Thursday, August 1, 2019

The Purely Imaginary ‘Rightward Transformation’ in Higher Education

By Phillip W. Magness. Excerpt:
"There’s a good reason for Walsh’s lack of measurable evidence for the alleged transformation: Academia did in fact undergo a measurable ideological shift in the late 20th and early 21st centuries, but it played out exactly opposite the assertions found in Walsh’s report, the broader “neoliberal takeover” literature, and similar contributions to this genre. All empirical measures show an academy that is moving sharply and rapidly to the political left.

The clearest measure of this leftward shift may be seen in faculty political identification over time. If conservative philanthropy actually exerted transformative power over the academy, we could reasonably expect to see a measurable increase in the number of faculty who self-identify on the political right. Instead, the opposite has happened.

University faculty have always leaned to the left of the general public, although from the 1960s until the late 1990s self-identified left-liberals consistently made up a stable plurality of about 40 to 45 percent. A sharp leftward shift began around 2000, and left-liberals currently make up an astounding 60 percent of all university faculty.
Sources: Carnegie Foundation Survey of Higher Education (1969-1984), Higher Education Research Institute Faculty Survey (1989-present).
Faculty growth on the political left comes at the direct expense of conservatives, who dropped from 22 percent of the academy as recently as 1995 to only 12 percent today. Furthermore, faculty who identify as “far left”—a category that usually includes Marxists, socialists, and derivative ideologies in Critical Theory—provided the main impetus of this shift. Far leftists more than doubled in number during this same period, going from a small minority of only 4 percent to 12 percent today—or parity with the total number of conservatives of any stripe.

If any rightward “transformation” of academia happened in this period, as Walsh’s analysis contends, it was so thoroughly subsumed by a larger and simultaneous leftward faculty shift that it does not even register in the data.

A more careful proponent of the rightward transformation thesis might respond at this point that faculty ideology alone does not fully capture the effects of conservative influence on campus. Rather, market ideology or “neoliberalism” has taken root in university administration, due to right-wing philanthropy filling in the gaps from public budgetary cuts, or so the theory goes.

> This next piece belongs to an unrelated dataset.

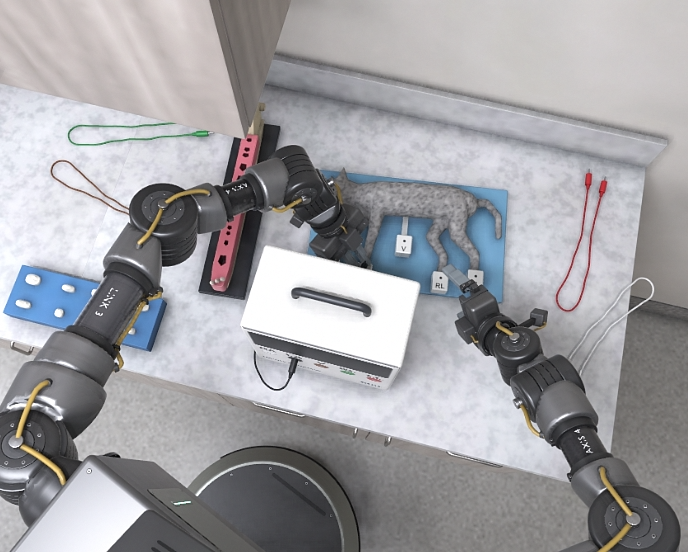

Jason Brennan and I investigated this thesis in our book Cracks in the Ivory Tower by asking a simple question: If neoliberalism has taken over university administration, or the university system at large, who and where are the neoliberals? When did they first appear, and can we track their purported acquisition of power or influence over time? These questions may seem obvious from a social scientific perspective, yet in the world of argument-by-declamation that characterizes much of the higher education literature, nobody appears to have ever tested the claim.

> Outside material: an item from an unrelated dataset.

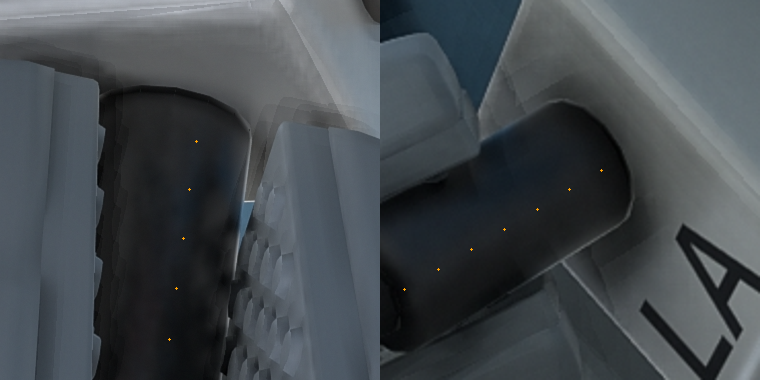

Turning to administrative ranks, we quickly find several indicators of a leftward shift that has paralleled the faculty. Although polling data on administrator ideology only recently became available, a 2018 survey of student-facing administrators—typically the lower-level ranks of student affairs and university life personnel—found that 71 percent identified on the political left. Conservatives comprised only 6 percent, indicating that this segment of university administration sits even further to the left than the faculty at large.

While proponents of the conservative transformation thesis might point out that this survey did not extend to executive-level administrators such as presidents and provosts, the bulk of university “administrative bloat” in the past four decades has actually occurred in the same lower-level ranks of student-facing administration. Between 1976 and 2011, executive level university administrators added about 150,000 new personnel to their ranks. Non-executive administrators swelled by over 630,000 in the same period, with the largest categories coming from student affairs and services. In total, these lower-level university administrators currently outnumber full-time faculty and, by every available indicator, they sit to the political left of even the ideologically skewed professoriate.

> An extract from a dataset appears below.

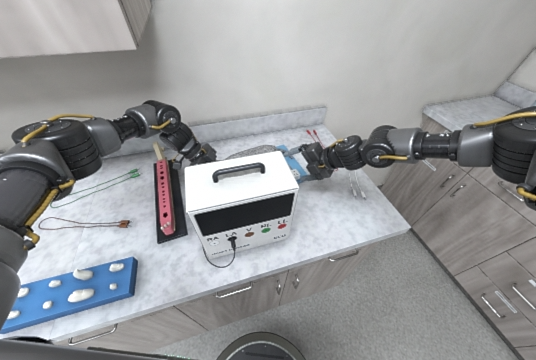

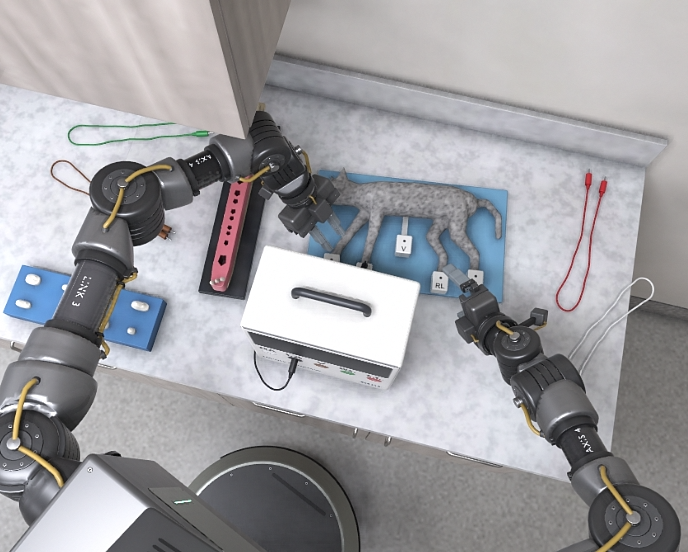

When we try to measure the purported rightward transformation, the speculated academic embrace of free-market ideology, the troublesome “neoliberals,” and the accompanying influence of conservative donors are nowhere to be found.

Instead, scholars such as Walsh and others who write in the same genre display a habit of focusing upon the exceptions that prove the rule. They cherry-pick foundations such as Olin, Walgreen, and Koch, or organizations such as the Federalist Society, and elevate them to the center of higher education philanthropy, when in fact these funders and their perspectives constitute tiny and shrinking intellectual minorities in an overwhelmingly left-leaning higher education system.
Even among academic disciplines that the right has supposedly targeted—economics and law—conservative and libertarian perspectives still remain distinct minorities.

Economics textbooks place a much heavier emphasis on pro-intervention “market failure theory” than on deregulation or critiques of political shortcomings. Faculty hiring patterns at top law schools display clear evidence of favoritism to progressive applicants, whereas comparably credentialed conservatives and libertarians tend to place at much lower ranked institutions."